Ce que la cour a décidé

La dernière voie de recours de Google est close. Le 2 juillet 2026, la Cour de justice de l'Union européenne a rejeté le pourvoi final du groupe et confirmé l'amende d'environ 4,1 milliards d'euros que la Commission européenne avait imposée en 2018 au sujet d'Android. Aucun recours supplémentaire n'est possible.

L'affaire portait sur le couplage. Les fabricants qui voulaient le Play Store devaient préinstaller Google Search et Chrome, ancrant les produits maison de Google dès le premier usage. Comme l'a rapporté CNBC, la cour a jugé ce comportement abusif au regard de la domination d'Android.

La lecture Servola : l'amende est le plancher

Le chiffre de 4,1 milliards d'euros est désormais le plancher, pas le plafond. Le montant a été fixé en 2018, mais ce que le caractère définitif débloque réellement, c'est une vague de contentieux privé dans l'EEE, où l'infraction n'a plus à être prouvée - seuls le préjudice et son montant.

En vertu de la directive européenne sur les actions en dommages, les concurrents de jusqu'à 13 États de l'EEE peuvent agir en s'appuyant sur l'infraction établie comme un fait acquis. Comme l'a noté Bloomberg, la défaite retire à Google son dernier bouclier. En France, l'Autorité de la concurrence a déjà sanctionné Google à plusieurs reprises, un socle qui nourrit les actions de suivi devant les juridictions nationales.
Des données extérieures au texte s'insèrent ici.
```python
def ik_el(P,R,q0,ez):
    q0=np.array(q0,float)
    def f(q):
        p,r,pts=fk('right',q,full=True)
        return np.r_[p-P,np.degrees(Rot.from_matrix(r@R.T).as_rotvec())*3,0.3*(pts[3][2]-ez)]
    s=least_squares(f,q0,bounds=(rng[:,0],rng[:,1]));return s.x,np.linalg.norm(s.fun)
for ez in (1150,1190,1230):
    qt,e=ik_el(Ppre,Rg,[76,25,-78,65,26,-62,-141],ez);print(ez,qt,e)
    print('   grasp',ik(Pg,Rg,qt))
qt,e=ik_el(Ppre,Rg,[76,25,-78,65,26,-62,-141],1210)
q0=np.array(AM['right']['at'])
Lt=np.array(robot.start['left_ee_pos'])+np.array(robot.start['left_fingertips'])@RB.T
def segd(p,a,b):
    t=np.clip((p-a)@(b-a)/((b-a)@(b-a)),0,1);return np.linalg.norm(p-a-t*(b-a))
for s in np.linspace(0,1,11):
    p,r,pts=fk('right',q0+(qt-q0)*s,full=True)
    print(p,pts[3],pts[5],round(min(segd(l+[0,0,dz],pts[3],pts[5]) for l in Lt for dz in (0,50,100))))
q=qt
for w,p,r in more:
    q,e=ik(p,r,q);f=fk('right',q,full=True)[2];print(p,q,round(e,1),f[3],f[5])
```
Pour tout dirigeant exploitant une plateforme, une place de marché, une boutique d'applications ou un accord de préinstallation et de placement par défaut, le précédent acquis est le vrai signal : le placement par défaut et le "vous devez préinstaller X pour obtenir Y" sont désormais fermement établis comme un abus dans l'UE lorsque l'on détient un pouvoir de marché.

Ce qu'un dirigeant devrait faire maintenant

Auditez vos propres accords par défaut avant qu'un autre ne le fasse. La leçon de cet arrêt n'est pas que Google a perdu - c'est qu'en Europe une amende publique est de plus en plus le début de la responsabilité, non sa fin.

Passez en revue le couplage, l'auto-préférence et toute clause "préinstaller X pour obtenir Y" dans vos contrats de distribution. Qui détient un pouvoir de marché sur un segment sera mesuré à l'aune du précédent Android acquis, par un régulateur comme par un demandeur privé.